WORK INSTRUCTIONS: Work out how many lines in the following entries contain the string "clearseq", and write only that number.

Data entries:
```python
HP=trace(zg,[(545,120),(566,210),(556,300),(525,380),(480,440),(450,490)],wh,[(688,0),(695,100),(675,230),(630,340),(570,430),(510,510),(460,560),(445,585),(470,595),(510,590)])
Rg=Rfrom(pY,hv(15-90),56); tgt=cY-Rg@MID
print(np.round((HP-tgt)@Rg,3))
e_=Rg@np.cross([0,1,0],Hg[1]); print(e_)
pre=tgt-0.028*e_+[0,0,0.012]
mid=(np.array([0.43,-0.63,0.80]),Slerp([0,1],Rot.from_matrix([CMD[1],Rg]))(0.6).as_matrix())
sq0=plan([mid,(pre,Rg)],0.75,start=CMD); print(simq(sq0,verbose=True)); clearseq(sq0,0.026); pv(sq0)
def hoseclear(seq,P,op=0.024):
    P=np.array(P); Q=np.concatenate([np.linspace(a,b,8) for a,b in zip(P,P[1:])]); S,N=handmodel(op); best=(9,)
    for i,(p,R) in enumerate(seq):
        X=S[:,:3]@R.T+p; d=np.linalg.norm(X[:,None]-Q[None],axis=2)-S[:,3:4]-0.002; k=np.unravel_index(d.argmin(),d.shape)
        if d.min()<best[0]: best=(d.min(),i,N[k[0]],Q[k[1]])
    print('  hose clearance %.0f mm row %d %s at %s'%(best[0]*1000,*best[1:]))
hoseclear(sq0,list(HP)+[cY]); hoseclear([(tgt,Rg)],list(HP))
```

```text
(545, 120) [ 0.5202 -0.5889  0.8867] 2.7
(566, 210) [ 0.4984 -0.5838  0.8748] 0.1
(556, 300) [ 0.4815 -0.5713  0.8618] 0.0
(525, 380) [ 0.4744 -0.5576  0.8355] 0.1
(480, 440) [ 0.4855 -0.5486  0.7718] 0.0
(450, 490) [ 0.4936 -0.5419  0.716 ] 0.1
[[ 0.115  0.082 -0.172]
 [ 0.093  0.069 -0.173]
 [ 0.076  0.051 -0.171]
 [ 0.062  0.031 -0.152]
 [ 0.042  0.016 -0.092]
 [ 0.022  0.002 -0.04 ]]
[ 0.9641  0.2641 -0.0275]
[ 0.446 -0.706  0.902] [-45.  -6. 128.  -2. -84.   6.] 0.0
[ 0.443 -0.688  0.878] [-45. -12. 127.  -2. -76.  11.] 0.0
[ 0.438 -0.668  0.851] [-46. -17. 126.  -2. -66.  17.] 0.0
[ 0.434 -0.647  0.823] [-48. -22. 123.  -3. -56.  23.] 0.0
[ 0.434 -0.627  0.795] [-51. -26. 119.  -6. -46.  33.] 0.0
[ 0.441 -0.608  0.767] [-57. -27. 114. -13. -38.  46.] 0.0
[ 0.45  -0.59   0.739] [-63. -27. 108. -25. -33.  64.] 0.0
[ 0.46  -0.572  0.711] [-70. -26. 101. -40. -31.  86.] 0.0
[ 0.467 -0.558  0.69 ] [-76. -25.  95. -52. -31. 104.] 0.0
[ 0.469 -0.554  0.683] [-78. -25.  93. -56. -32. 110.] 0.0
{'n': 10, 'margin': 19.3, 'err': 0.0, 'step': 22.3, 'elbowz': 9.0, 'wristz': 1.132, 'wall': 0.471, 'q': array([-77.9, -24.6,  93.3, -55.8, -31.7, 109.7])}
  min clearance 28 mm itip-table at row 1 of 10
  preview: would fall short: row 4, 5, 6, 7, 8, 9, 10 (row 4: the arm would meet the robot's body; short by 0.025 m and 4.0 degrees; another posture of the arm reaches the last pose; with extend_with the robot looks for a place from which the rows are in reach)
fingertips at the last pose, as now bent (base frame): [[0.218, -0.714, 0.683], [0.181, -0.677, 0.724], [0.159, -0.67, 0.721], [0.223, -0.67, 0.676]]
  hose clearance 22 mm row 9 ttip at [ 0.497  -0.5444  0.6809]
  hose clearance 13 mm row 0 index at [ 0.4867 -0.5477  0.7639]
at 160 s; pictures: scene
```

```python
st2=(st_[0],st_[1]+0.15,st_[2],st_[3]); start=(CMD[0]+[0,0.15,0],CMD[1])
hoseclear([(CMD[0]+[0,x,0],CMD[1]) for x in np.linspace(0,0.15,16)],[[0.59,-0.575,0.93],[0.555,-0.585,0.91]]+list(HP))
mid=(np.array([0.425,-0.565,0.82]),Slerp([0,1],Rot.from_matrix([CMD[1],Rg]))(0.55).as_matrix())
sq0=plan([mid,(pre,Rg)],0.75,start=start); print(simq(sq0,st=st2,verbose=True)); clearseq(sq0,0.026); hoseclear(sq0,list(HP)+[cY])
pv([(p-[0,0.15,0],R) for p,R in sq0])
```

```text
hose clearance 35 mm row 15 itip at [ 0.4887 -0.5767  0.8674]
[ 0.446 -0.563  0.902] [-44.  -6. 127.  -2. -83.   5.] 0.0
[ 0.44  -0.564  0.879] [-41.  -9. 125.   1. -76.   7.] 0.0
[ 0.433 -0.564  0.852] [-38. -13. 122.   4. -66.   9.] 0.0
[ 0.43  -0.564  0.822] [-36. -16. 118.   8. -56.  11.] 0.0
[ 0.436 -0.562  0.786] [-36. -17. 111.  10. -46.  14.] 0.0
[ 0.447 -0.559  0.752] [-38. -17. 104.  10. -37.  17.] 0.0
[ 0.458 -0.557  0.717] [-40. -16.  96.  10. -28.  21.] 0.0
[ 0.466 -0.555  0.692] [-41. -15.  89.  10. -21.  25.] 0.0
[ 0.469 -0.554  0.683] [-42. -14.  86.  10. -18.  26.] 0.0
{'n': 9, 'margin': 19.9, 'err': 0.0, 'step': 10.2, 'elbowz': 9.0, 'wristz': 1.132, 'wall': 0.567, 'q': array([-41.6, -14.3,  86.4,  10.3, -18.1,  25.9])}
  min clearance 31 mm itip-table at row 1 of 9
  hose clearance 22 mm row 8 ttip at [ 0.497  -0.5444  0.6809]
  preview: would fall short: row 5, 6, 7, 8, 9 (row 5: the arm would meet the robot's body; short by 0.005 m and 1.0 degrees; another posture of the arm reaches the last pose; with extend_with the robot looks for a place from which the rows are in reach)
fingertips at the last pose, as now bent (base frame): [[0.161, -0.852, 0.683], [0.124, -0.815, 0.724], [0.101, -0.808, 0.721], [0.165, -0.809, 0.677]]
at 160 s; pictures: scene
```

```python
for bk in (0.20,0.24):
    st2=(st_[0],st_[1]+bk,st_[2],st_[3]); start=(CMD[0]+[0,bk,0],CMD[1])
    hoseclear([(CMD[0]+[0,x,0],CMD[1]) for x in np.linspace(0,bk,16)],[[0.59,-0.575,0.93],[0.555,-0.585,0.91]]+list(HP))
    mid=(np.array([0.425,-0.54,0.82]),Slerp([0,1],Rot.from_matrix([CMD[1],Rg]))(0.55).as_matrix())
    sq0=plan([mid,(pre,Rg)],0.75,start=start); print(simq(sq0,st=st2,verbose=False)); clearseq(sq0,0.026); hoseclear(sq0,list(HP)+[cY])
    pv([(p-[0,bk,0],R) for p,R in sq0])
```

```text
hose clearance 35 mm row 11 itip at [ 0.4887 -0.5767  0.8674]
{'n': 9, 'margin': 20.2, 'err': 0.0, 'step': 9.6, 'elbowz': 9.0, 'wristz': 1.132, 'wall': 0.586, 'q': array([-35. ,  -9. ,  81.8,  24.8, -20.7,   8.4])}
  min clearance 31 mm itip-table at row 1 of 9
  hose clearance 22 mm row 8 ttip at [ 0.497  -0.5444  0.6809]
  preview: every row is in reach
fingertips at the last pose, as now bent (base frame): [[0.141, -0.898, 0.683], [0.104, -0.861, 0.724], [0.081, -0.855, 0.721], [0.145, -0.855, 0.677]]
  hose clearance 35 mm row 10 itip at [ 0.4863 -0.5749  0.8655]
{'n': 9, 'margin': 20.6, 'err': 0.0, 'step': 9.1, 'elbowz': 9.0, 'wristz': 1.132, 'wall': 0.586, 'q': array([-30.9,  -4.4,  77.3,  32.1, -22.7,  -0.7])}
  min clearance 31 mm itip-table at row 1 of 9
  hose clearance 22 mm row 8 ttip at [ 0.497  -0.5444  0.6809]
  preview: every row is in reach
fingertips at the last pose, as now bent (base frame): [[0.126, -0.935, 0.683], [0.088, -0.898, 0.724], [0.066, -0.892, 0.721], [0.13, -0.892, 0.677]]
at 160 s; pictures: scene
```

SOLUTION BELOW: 3